Арма тем временем быстрым, но неслышным шагом шла к развалинам. Улицы шатрового города уже вовсе опустились в темноту — мутную, как туман, от горящих костров и ламп на широких улицах и перекрестках, и непроглядную между шатрами. В одну из этих теменей Арма и шагнула. Сняла с плеча мешок, достала стянутый сукном сверток, развернула его и в полной темноте, на ощупь, в минуту собрала небольшой самострел с закутанными тканью стальными рогами, защелкой, стопором.
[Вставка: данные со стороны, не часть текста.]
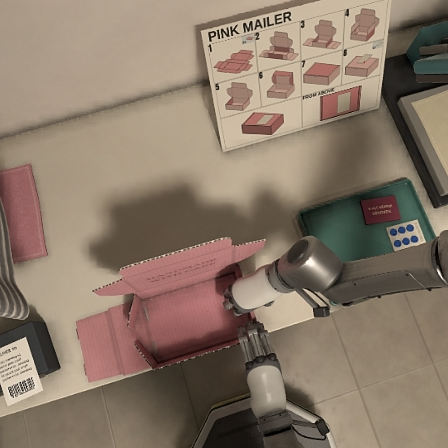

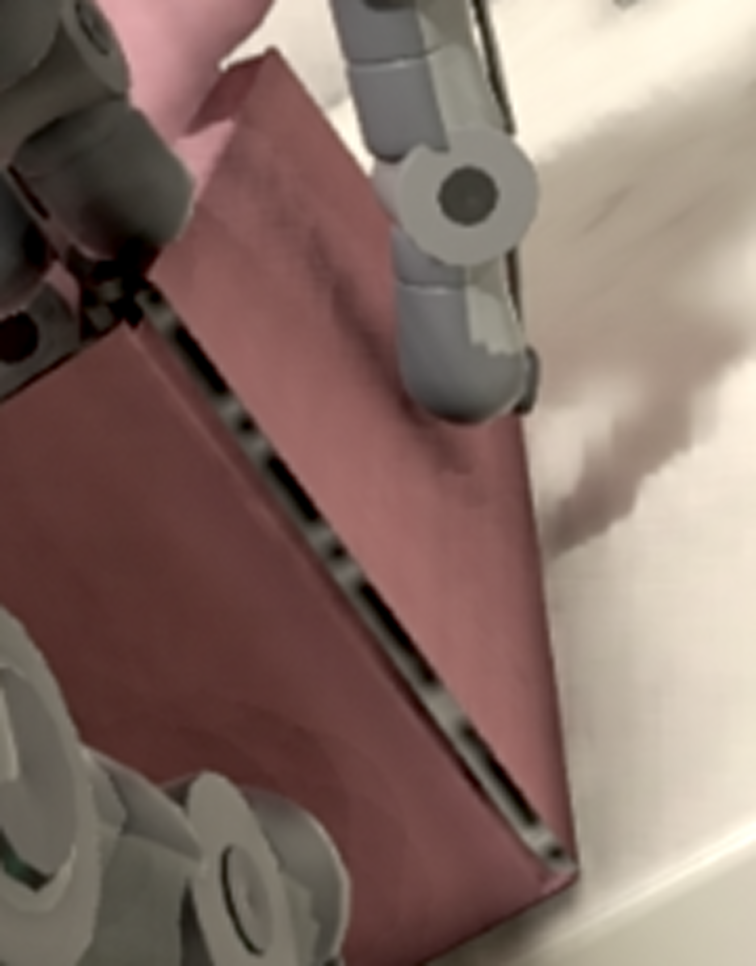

Наложила стрелу, взвела механизм, затем отложила самострел в сторону, очертила вокруг себя ножом круг, вытянула в стороны руки, растопырила пальцы, зашептала, зашелестела диковинными словами и словно потянула из темноты сонных светляков, окунув ноготки в мерцающее молоко, и поднесла к глазам. Затем поднялась, прислушалась к далекому грохоту медной тарелки, в которую каждый час ударял ночной соглядатай, вставила посох в нашедшиеся под бурнусом петельки, заровняла ногой круг, подняла самострел и пошла по темной улочке так, словно белый день стоял над Асаной.